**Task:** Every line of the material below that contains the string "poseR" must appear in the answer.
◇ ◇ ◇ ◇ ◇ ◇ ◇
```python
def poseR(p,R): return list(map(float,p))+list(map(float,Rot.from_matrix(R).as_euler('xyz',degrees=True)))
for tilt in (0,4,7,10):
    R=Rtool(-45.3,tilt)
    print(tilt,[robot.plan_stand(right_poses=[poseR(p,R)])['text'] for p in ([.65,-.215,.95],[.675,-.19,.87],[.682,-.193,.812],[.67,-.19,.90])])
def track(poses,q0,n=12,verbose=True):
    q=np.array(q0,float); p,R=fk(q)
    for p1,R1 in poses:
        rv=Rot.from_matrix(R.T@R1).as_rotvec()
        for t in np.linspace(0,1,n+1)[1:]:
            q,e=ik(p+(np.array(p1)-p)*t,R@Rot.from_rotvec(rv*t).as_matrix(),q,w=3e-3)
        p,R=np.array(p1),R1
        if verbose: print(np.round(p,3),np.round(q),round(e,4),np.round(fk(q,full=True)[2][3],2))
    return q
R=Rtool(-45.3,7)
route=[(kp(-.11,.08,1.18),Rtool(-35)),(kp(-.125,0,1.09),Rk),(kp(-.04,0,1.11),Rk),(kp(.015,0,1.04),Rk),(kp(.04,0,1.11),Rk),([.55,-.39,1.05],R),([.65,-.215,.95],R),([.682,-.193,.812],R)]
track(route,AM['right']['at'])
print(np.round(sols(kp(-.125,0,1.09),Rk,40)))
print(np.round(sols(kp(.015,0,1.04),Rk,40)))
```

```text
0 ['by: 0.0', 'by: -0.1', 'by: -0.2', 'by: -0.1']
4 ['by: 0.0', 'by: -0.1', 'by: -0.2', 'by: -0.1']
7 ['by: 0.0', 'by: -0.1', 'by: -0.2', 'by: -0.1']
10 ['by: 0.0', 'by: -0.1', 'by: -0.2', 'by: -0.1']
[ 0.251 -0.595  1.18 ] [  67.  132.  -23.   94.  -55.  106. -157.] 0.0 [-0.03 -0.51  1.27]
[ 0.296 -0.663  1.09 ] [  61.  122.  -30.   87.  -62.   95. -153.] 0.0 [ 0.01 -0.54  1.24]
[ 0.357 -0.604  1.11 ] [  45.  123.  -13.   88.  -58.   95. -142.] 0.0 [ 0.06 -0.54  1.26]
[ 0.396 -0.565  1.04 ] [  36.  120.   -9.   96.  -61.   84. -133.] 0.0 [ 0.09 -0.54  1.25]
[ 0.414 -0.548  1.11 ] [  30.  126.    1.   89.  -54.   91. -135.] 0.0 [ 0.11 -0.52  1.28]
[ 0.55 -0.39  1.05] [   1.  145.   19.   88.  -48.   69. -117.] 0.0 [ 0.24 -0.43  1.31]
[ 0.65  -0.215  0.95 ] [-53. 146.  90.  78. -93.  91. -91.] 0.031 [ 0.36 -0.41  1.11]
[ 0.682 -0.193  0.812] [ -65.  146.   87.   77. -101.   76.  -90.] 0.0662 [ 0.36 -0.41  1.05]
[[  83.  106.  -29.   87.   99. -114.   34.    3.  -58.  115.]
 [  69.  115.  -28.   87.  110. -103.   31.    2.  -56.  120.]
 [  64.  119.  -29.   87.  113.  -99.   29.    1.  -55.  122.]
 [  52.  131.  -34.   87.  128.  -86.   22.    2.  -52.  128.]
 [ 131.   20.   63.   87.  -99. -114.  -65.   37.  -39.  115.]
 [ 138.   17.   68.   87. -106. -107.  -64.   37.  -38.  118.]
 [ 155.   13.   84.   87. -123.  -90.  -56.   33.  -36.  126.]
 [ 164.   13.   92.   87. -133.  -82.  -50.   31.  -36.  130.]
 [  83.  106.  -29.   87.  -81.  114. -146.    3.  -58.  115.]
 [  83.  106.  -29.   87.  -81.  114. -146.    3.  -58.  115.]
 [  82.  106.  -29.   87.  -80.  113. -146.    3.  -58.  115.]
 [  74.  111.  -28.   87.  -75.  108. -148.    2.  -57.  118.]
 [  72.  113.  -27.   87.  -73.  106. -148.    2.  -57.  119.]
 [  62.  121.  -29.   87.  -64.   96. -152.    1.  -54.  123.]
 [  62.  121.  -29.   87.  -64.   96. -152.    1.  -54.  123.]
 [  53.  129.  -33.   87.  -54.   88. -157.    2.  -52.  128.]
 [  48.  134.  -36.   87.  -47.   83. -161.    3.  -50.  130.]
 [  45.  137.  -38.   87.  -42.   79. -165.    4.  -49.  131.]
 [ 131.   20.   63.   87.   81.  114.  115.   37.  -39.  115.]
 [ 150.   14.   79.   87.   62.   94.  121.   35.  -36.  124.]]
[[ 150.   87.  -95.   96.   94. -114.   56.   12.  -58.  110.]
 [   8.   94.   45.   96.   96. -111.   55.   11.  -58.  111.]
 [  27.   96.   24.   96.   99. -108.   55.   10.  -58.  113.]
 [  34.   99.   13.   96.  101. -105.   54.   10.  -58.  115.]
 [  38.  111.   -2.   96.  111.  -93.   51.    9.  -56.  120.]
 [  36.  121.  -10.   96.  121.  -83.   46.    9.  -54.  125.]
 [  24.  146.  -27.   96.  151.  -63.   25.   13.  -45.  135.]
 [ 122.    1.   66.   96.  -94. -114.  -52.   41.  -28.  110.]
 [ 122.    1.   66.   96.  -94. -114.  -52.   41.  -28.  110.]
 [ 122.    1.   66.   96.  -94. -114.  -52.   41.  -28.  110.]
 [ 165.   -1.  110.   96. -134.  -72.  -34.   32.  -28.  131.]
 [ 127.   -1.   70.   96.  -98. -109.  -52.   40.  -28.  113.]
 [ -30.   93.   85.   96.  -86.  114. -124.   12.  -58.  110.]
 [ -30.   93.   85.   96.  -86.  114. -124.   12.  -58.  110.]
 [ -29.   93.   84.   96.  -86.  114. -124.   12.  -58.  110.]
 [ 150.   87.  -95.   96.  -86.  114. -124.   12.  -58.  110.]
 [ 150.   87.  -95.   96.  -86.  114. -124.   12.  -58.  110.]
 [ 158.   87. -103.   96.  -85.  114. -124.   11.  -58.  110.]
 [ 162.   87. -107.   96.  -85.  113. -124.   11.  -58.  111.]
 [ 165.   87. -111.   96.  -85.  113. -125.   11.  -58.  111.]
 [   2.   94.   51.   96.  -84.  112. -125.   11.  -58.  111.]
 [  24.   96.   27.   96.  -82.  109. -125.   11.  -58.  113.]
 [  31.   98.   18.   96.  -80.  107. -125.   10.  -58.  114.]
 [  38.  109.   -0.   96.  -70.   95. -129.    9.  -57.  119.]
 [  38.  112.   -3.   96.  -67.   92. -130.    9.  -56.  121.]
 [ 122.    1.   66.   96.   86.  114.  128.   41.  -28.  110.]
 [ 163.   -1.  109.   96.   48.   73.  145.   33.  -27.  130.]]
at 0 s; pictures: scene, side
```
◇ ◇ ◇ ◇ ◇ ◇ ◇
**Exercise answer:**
def poseR(p,R): return list(map(float,p))+list(map(float,Rot.from_matrix(R).as_euler('xyz',degrees=True)))
    print(tilt,[robot.plan_stand(right_poses=[poseR(p,R)])['text'] for p in ([.65,-.215,.95],[.675,-.19,.87],[.682,-.193,.812],[.67,-.19,.90])])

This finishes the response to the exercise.